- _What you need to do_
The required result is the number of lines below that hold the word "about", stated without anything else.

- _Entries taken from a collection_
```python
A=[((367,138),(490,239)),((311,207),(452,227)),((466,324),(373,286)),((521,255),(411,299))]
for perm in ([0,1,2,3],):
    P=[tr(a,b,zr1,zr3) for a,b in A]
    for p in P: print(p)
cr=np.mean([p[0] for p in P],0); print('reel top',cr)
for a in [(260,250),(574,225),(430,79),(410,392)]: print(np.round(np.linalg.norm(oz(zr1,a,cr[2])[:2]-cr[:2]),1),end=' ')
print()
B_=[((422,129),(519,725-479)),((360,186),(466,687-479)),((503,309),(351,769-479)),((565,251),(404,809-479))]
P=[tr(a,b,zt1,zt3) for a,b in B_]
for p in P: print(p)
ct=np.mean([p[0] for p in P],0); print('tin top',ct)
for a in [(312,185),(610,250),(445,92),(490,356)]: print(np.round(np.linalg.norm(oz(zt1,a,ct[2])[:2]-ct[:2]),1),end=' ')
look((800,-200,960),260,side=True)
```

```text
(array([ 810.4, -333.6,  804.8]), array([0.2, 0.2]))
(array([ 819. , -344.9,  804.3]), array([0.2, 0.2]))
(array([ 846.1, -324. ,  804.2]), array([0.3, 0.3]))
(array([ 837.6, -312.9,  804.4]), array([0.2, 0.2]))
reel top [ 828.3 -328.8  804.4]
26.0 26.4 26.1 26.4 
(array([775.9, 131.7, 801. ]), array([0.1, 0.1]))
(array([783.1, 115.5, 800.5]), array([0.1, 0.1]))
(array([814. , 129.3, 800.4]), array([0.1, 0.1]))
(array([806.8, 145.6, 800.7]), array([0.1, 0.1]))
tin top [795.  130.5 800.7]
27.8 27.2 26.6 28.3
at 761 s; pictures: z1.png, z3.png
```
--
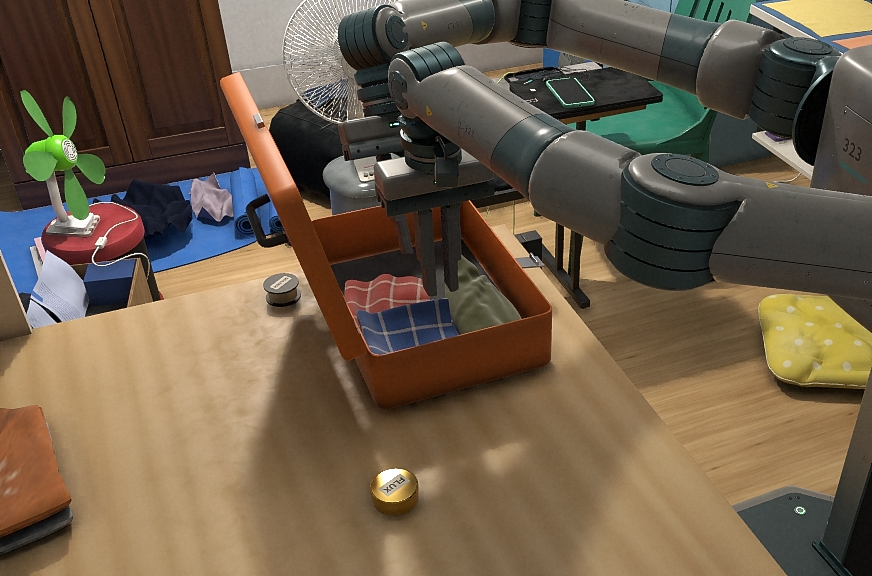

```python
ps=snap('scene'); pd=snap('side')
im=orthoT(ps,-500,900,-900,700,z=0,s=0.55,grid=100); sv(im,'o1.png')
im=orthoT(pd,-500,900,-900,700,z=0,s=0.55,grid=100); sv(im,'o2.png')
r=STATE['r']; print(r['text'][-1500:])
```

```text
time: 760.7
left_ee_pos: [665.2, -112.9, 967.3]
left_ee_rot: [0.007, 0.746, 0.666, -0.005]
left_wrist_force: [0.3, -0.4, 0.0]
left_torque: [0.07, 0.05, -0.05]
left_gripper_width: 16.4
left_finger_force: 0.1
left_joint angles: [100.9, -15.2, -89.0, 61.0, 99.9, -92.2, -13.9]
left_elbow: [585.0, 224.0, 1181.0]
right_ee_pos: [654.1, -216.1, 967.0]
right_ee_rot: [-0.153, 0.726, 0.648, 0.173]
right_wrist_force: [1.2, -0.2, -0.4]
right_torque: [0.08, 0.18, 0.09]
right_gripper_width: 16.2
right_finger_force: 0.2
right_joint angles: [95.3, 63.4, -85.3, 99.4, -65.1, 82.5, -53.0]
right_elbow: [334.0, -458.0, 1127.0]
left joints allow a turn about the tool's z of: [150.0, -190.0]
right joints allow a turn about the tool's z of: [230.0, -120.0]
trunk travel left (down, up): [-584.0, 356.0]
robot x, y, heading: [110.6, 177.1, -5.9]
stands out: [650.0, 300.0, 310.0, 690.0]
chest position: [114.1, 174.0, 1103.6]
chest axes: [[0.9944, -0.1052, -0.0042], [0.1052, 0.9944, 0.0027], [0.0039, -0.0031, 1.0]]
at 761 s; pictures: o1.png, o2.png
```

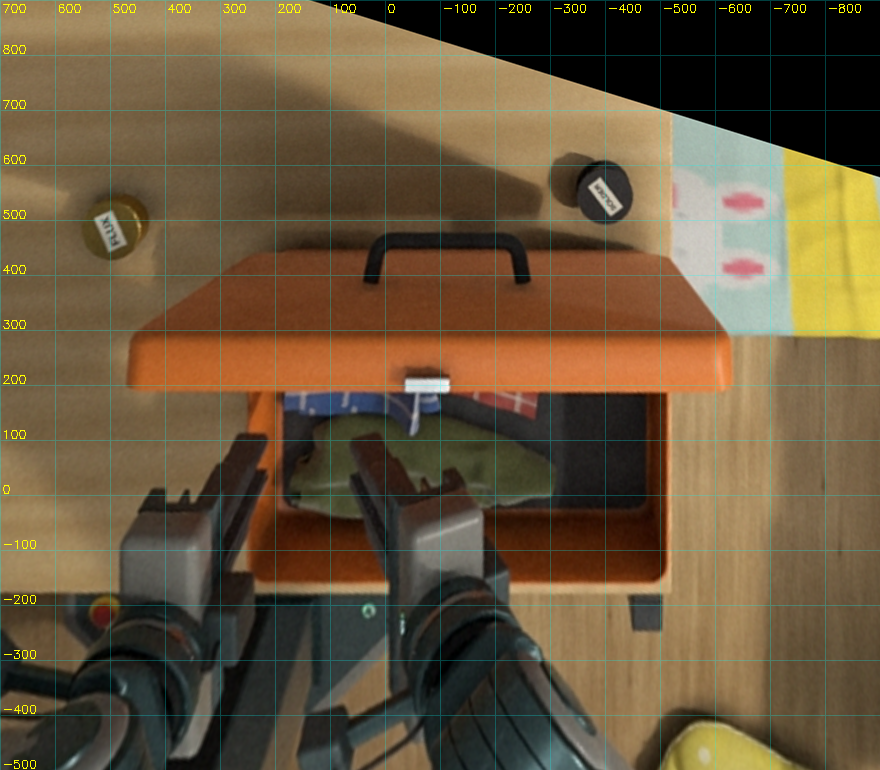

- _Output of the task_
2